La selezione internazionale di lungometraggi firmata Milano Film Festival quest’anno ha permesso di esplorare generi, toni e influenze di ampissimo respiro. Tra i titoli in concorso, infatti, figuravano anche due ottimi film presentati con successo all’ultima edizione del Locarno Festival tra cui uno dei nostri preferiti Ham on Rye di Tyler Taormina. La sezione, tuttavia, ha regalato anche un piccolo gioiellino come A Certain Kind of Silence – Tiché doteky il titolo originale – del regista Michael Hogenauer. Il film, presentato in precedenza anche al Karlovy Vary International Film Festival, si è aggiudicato il premio del pubblico proprio alla 24esima edizione del Milano Film Festival grazie alle sue atmosfere inquietanti ma magnetiche.

Micha (Eliska Krenkova) è una ragazza alla pari che si prepara al suo periodo all’estero in una non precisata nazione dell’Europa centro-settentrionale. La giovane arriva nella sua nuova casa con una valigia ricca di aspettative e curiosità per un’avventura che le permetterà di perfezionare il suo inglese e di scoprire nuove culture e tradizioni.
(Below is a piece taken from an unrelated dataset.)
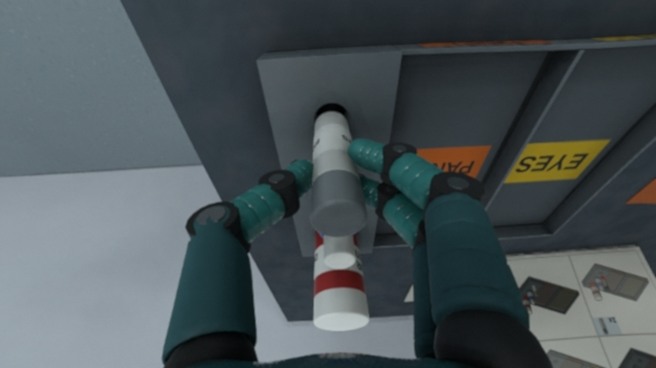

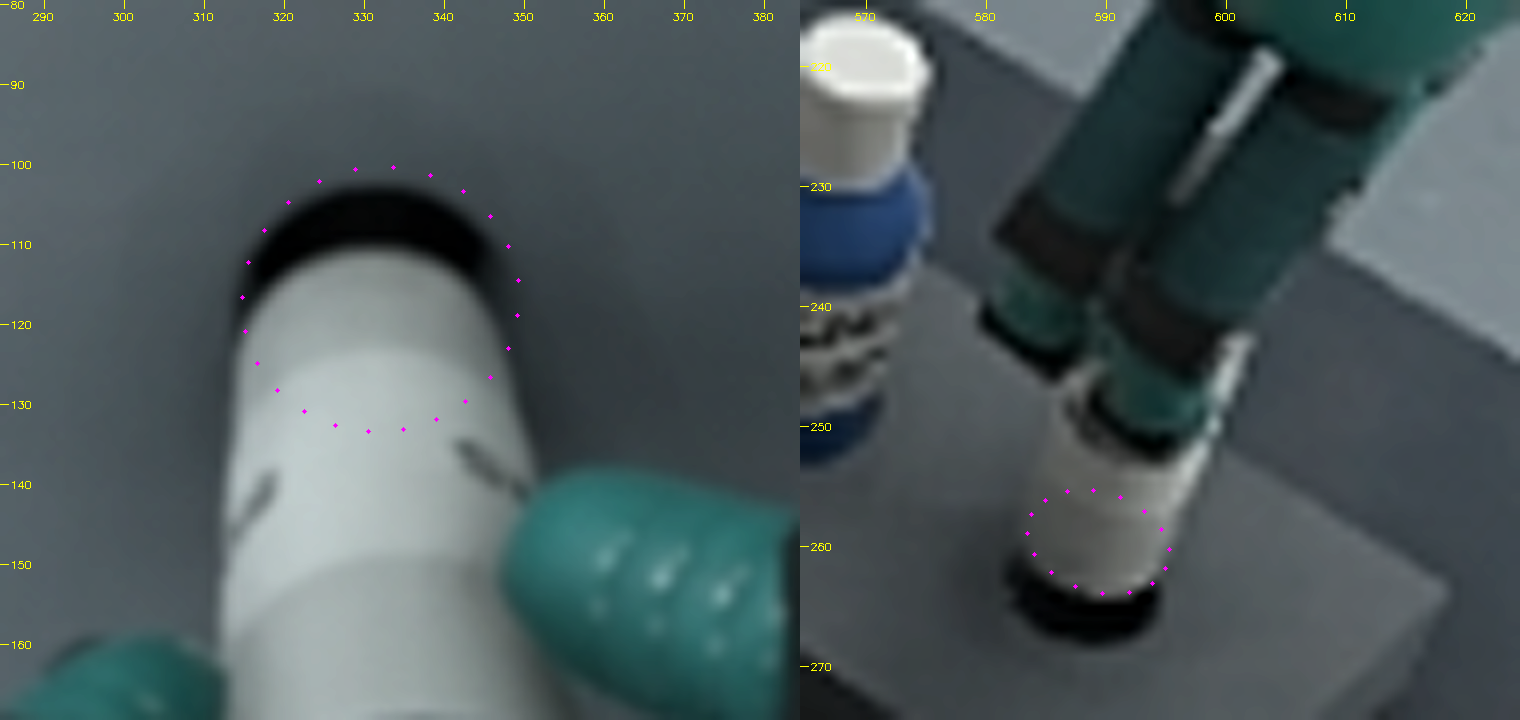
Sin dal principio, tuttavia, dovrà confrontarsi con strane abitudini e usi che sembrano alla base delle dinamiche che regolano il nucleo familiare di cui è ospite. Il rapporto con la sua nuova famiglia e con il bambino che dovrà accudire quotidianamente potrebbe complicarsi scoprendo segreti che regolano silenzi e atteggiamenti.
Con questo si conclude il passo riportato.